Updated

Who said "Virginia is for lovers?" Not today. Today Virginia was for winners. Creigh Deeds, this doesn't mean you.

Today, the Old Dominion was all for the new governor -- Bob McDonnell, an Iraq War veteran with 21 years in the U.S. Army. McDonnell's victory was almost as decisive as the one he experienced in the war -- winning by an estimated 63-37 percent with about 30 percent of the votes in. That's when major networks ABC and Fox News called him as winner.

It wasn't just a victory for McDonnell, it was a loss for the twin titans of the left -- President Barack Obama and The Washington Post. Obama had backed Deeds, then backed off the collapsing campaign. But late campaign literature from the Deeds camp made it look like Obama was running for governor, not the state senator.

One mailer featured the president with the words "Hope, Opportunity, Change" in big type and "Creigh Deeds" in appropriately tiny point size. Obama tried to rally the flagging campaign in its final days at a rally at Old Dominion University. But those mighty pecs weren't enough to lift Deeds across the finish line.

Back in May, few had heard of the obscure Democratic politician until The Post elevated Deeds' candidacy with a strong endorsement. Deeds had that natural Post style -- he liked higher taxes. The paper's endorsement noted how he "courageously voted for a proposal that included raising the state's gas tax, unchanged since 1986." The Post endorsement didn't stop there. The editorial team truly loved the guy. "The knock on Mr. Deeds is that he's a nice guy," they wrote.

The news division obviously thought so as well.
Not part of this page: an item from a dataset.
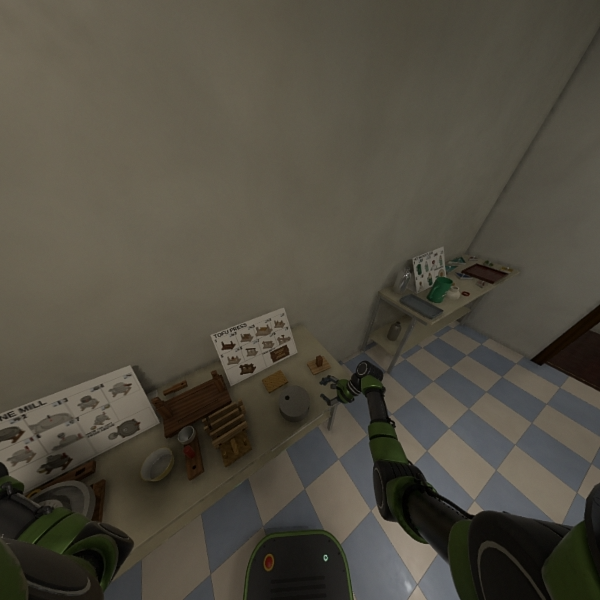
The race was marred by continued complaints about where The Post's editorial support ended and where the news section began. In late August, the paper's search for its latest "macaca moment" led it to a 20-year-old McDonnell thesis on feminism and family issues. The paper then flogged the story like the rowing scene from "Ben Hur." In just 11 days, the paper targeted the GOP candidate 12 times.
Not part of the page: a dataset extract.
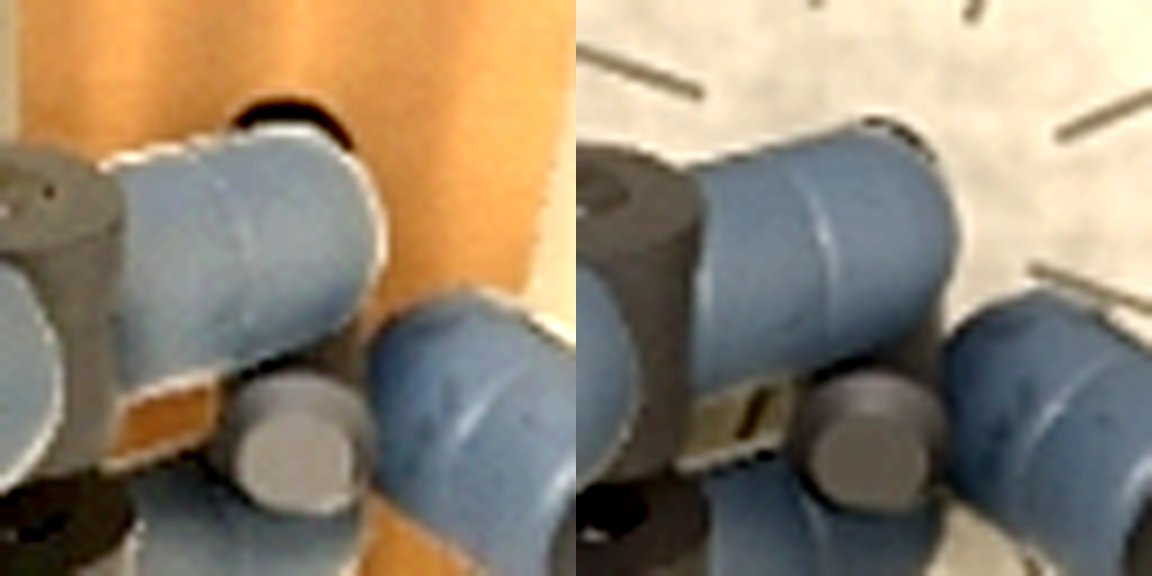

The crusade was so over-the-top that it drew a parody from The Weekly Standard. That piece, headlined "Post Runs Another Story About Its McDonnell Story," mocked reporter Anita Kumar's consistent attacks on the candidate. In classic Onion parody style, The Standard began this way:

"Three days after publishing a story in hopes of generating a controversy over a master's thesis written 20 years ago by GOP gubernatorial hopeful Bob McDonnell, The Washington Post will publish another story today about the reaction to its original story."

When the Post formally endorsed Deeds, it was anti-climactic. The paper took one more shot at McDonnell saying his "silver-tongued embrace of ideas that would mire Virginia in a traffic-clogged, backward-looking past."

On election day, the Web sites of the two candidates said it all. McDonnell's was all about the candidate and how he voted on election day. Deeds' site was all about his lefty support -- trying to boost his base with either the Obama rally or his various newspaper endorsements with The Post front and center.

But voters, not editors get to have the last word in politics.

Dan Gainor is The Boone Pickens Fellow and the Media Research Center's Vice President for Business and Culture. His column appears each week on The Fox Forum and he can be seen on Foxnews.com's "Strategy Room." He can also be contacted on FaceBook and Twitter as dangainor.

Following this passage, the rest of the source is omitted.